The plant, indica or sativa dominant does adapt to its environment. If you start out on the heavy side of things with feedings and don't injure the plant then it very well may build up a tolerance. If you start out with light amounts of feedings the plant responds how it will. But if you are to change the amount of nutrients you are feeding, either light or heavy you may find the plant has a hard time making the change.
But as sso pointed out in their response it is a matter of familiarizing yourself with how the plant responds.

Smoke weed everyday,
Funion
 

FreezerBoy

Was blind but now IC Puckbunny in Training
Veteran
You're asking the wrong people. You want to ask the plants. Never use EC to match a chart, formula, friends suggestion etc. None of these have any idea of what's happening in your grow.
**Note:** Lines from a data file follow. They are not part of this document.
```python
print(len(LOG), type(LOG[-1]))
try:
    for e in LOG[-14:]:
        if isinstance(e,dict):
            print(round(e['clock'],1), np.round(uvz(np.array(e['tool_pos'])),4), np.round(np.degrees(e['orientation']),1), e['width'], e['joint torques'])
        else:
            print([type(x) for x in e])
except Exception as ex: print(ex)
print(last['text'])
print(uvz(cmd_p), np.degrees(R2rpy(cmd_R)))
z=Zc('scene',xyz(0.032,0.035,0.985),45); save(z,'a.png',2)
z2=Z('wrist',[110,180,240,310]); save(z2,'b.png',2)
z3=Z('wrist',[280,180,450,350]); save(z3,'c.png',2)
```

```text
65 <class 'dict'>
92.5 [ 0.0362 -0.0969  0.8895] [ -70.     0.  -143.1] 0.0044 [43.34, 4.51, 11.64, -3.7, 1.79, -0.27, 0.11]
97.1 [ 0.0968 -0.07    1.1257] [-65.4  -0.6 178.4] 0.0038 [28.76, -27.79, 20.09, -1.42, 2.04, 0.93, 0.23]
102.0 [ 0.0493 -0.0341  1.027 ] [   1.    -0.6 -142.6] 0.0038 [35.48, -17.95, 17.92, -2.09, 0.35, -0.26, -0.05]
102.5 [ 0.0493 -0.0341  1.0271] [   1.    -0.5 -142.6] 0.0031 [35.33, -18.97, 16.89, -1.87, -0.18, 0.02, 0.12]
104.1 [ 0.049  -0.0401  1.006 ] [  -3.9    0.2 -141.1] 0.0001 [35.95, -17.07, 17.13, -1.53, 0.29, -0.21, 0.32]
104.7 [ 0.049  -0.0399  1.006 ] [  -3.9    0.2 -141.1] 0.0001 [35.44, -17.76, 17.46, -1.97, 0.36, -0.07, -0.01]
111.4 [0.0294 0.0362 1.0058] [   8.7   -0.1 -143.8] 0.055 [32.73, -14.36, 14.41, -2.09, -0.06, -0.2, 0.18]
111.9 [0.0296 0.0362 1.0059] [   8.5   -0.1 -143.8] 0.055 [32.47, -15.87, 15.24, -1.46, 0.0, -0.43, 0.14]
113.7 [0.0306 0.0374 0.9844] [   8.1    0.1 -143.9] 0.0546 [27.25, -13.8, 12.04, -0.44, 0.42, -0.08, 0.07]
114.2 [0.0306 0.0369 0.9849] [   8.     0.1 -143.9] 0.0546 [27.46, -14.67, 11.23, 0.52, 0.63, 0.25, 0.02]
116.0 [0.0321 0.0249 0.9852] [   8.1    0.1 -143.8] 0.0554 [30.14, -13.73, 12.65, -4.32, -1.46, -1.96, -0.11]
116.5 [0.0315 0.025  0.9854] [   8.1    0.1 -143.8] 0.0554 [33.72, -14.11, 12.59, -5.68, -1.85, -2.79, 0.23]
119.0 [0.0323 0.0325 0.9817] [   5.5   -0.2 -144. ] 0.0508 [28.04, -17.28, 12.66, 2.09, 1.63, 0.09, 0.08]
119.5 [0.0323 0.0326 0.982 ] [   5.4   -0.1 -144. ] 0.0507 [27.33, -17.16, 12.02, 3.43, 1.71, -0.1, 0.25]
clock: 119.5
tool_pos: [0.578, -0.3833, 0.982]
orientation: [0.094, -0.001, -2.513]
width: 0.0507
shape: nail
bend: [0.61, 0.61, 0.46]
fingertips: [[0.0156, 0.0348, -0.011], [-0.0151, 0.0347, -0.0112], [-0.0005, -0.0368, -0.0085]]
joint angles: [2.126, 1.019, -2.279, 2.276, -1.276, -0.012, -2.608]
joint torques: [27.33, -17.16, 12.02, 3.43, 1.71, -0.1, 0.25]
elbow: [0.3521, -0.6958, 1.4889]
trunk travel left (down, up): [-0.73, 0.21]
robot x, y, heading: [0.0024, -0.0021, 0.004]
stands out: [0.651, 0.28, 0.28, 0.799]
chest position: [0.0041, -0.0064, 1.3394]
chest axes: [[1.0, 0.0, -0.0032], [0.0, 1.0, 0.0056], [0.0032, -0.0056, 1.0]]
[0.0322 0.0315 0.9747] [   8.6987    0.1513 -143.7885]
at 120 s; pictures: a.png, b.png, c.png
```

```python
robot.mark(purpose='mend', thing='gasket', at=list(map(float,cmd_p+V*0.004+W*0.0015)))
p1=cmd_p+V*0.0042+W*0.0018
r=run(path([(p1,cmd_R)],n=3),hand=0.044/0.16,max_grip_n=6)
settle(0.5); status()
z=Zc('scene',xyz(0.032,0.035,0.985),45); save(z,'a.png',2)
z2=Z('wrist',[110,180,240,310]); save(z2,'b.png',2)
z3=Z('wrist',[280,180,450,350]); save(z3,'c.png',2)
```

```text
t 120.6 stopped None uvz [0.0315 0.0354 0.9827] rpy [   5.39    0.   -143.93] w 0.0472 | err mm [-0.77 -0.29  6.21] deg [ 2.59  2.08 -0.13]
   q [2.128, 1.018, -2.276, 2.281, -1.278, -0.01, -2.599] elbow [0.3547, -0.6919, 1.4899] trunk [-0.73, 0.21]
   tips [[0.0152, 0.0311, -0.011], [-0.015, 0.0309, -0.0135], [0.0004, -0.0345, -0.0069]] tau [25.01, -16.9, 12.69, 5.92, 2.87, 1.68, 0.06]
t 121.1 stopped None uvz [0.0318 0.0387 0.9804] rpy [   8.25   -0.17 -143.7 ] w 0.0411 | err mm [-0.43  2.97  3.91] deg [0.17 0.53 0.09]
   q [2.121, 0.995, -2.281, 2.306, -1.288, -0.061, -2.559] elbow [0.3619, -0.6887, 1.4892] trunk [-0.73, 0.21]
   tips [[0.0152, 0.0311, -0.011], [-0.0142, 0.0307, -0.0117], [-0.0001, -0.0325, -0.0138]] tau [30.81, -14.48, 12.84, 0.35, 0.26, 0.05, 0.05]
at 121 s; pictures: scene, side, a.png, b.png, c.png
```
Your plants know exactly whats happening and will tell you the truth every time. If EC climbs, you're too rich. If EC drops you're too lean.
 

Duplicate

Member
I've seen that term before but now I'm confused: how can you tell that some of the plants grown from seeds of a completely new strain you've never grown before are light feeders and the rest aren't?
I would imagine the grower saw some plants starting to burn while others where just fine while both being on the same regimen.